The chkStaleSession basically creates/deletes PID/lock files named by
its concatenated arguments (skipping $1 and $2). This is what
chkStaleSession does: if the given lock file already exists and it
contains a PID and its the PID for a different smbd and it's still
running, then stomp that stale smbd, otherwise create/overwrite the lock
file and store given PID in it.
> > NT clients reconnect after a 45 second timeout.
> Good, then there is never any need to wait for more that say 50 seconds
> before timing the server out if expected data hasn't arrived.
> This actually meens that we could clean up a lot of timeout-code and
> allways use read_socket_with_timeout() insted of read_socket_data().
> We should also remove the "blocking" code in read_socket_with_timeout
> and force the timeout to no more than 50 seconds.
> > Samba needs a way to deal with these stale smbd processes. I'm still not
> > exactly clear on what goes on that causes Samba to block on a socket,
> > that ought to be dead, waiting for input; I've not spent enough time
> > tracing the packets or the smbd processes so my analysis is partly based
> > on guessing (I had no idea about the FIN-FIN/ACK bug when I sent my very
> > first e-mail about this to the list); it could even be that there's a
> > bug in the way the NT clients abandon the old connection (i.e., maybe
> > they don't explicitly close it) or maybe there's a bug in NT's TCP/IP
> > stack that causes TCP shutdown to not be reliable.
> I have investigated it, it has always been receive_smb() calling
> read_socket_data() as of 2.0.5a source.
This doesn't tell us what goes wrong. I'm rather busy, but if I can I
may setup a test and sniff the wire, see what's wrong...
Once I figured out what was wrong as far as Samba was concerned it was
not hard to come up with a workaround. Once I had a workaround I lost
any curiosity about what was causing the problem in the first place. Now
I'm curious again.
Technically TCP ought to recover connection shutdowns from short term
packet loss network conditions. What's happening indicates that this is
not happening. This is why the other day I theorized that the
FIN-FIN/ACK bug may be to blame, but it could be other things. Whatever
it is we ought to find it and get Sun and/or Microsoft to fix it.
> Your system may have lower keepalive-timer in the TCP-stack I timed our
> Solaris 2.5.1-server to take 2 hours to recover.
Like I said, we're using Solaris 2.6. I know it's got many TCP/IP stack
changes with respect to 2.5.1 (like the routing code; 2.6 implements
VLSM/CIDR, for example, whereas 2.5.1 does not).

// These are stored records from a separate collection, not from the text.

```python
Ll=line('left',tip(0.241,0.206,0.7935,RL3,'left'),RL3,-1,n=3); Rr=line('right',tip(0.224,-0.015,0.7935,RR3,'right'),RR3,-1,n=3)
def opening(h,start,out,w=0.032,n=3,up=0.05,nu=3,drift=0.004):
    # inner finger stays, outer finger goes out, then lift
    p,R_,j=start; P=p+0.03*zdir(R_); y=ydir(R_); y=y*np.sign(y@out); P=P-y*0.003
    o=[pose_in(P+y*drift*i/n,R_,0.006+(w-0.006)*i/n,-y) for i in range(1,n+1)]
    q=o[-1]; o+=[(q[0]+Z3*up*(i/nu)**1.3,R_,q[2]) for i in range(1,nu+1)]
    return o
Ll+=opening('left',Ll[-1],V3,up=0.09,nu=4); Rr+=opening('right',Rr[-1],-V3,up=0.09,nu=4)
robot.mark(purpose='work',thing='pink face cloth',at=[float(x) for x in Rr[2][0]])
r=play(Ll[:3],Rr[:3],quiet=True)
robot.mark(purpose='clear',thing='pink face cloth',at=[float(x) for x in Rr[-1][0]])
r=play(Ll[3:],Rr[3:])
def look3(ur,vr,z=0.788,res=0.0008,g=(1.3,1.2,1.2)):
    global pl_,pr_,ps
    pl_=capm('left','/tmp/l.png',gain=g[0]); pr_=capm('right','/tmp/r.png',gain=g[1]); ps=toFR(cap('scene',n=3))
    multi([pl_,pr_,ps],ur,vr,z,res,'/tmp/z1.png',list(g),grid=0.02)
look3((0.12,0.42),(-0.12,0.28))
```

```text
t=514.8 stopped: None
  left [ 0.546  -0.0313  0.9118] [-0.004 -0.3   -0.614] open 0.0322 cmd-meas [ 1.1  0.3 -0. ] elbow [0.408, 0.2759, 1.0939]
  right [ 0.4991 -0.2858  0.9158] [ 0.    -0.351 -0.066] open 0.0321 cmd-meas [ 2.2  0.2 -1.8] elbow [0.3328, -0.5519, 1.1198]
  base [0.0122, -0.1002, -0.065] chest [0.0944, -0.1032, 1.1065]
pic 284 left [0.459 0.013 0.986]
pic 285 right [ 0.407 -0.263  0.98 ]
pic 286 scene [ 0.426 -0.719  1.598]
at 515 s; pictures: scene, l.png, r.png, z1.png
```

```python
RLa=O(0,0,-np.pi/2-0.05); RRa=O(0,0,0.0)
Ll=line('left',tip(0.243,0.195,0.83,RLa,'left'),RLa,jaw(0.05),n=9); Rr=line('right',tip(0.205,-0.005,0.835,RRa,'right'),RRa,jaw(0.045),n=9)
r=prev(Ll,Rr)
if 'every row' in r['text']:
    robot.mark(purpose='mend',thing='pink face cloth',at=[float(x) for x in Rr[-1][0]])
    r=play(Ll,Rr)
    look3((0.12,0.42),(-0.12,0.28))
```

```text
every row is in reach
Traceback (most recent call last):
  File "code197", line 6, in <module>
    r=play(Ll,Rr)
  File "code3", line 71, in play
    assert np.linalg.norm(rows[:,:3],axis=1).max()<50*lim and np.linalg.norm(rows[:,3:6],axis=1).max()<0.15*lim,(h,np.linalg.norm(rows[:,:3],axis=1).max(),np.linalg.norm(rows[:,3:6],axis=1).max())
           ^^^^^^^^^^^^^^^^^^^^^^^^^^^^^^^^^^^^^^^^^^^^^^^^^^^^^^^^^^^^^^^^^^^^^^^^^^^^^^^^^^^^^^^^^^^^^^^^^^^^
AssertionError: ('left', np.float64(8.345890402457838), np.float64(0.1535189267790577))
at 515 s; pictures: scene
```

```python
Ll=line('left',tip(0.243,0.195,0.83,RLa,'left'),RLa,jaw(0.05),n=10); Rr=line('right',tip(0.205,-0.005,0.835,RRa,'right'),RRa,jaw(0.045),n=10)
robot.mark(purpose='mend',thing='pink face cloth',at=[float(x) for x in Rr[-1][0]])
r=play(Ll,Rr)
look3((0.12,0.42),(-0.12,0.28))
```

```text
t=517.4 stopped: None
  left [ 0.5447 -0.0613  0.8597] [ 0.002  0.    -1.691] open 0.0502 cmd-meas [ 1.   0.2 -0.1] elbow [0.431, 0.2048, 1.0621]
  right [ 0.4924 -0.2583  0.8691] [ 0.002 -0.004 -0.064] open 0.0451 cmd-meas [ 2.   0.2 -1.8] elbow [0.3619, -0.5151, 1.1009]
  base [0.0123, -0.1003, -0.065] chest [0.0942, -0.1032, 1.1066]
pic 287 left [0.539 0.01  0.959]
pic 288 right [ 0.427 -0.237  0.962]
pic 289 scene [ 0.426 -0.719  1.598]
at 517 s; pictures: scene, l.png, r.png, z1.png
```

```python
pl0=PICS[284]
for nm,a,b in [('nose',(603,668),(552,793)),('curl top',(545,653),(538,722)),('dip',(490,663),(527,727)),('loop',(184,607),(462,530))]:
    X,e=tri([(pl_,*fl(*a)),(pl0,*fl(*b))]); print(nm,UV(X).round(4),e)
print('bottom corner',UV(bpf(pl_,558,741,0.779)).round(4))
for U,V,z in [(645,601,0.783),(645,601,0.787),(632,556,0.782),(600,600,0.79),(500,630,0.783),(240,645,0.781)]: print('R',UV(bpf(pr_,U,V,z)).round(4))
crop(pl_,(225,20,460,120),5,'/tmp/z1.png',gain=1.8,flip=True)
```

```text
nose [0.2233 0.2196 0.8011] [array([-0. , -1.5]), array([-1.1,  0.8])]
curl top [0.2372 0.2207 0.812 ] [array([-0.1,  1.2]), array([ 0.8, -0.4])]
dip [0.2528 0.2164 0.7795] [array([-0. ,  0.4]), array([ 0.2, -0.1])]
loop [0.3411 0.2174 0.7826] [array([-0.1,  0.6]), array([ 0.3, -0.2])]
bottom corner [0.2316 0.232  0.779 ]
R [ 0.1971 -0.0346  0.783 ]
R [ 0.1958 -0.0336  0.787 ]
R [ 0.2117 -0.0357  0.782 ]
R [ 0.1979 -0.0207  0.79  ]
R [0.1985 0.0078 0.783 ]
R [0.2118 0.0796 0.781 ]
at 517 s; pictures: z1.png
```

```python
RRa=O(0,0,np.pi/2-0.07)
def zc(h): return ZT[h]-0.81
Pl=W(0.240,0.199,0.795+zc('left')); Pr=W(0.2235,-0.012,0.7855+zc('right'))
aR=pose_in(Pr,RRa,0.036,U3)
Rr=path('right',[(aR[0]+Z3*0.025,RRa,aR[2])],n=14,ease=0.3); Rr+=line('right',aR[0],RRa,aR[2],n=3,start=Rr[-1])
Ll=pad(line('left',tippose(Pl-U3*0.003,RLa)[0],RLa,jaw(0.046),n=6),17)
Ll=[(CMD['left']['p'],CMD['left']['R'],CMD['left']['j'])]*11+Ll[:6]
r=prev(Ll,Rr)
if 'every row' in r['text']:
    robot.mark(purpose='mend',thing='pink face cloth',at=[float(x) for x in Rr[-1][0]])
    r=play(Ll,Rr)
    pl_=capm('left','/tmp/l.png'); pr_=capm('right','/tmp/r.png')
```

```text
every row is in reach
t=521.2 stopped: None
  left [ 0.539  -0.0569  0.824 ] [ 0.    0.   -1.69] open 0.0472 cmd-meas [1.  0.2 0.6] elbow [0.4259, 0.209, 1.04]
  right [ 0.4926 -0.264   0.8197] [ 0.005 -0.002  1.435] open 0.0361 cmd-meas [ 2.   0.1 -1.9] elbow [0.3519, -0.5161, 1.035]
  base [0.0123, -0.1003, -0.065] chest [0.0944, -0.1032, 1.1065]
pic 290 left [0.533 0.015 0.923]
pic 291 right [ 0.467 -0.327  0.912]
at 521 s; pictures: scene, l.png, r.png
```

> > We've only got experience with Samba running on Solaris, so the above
> > might only apply to Solaris. I wonder what others' experiences on other
> > platforms have been.
> It looks like there is a missmatch between Solaris and M$...
I guess so, at least until someone tells us it happens under some other
server OS as well...
It's easy to test folks, connect to some [non-Solaris] Samba server from
an NT workstation, open a file on that share with some editor, yank
either the client's or the server's network connection, try to save,
wait 1 minute, put the network back, contionue trying to save the file.
If after you put the network back your editor hangs for long, then you
have the same problem we're talking about in this thread.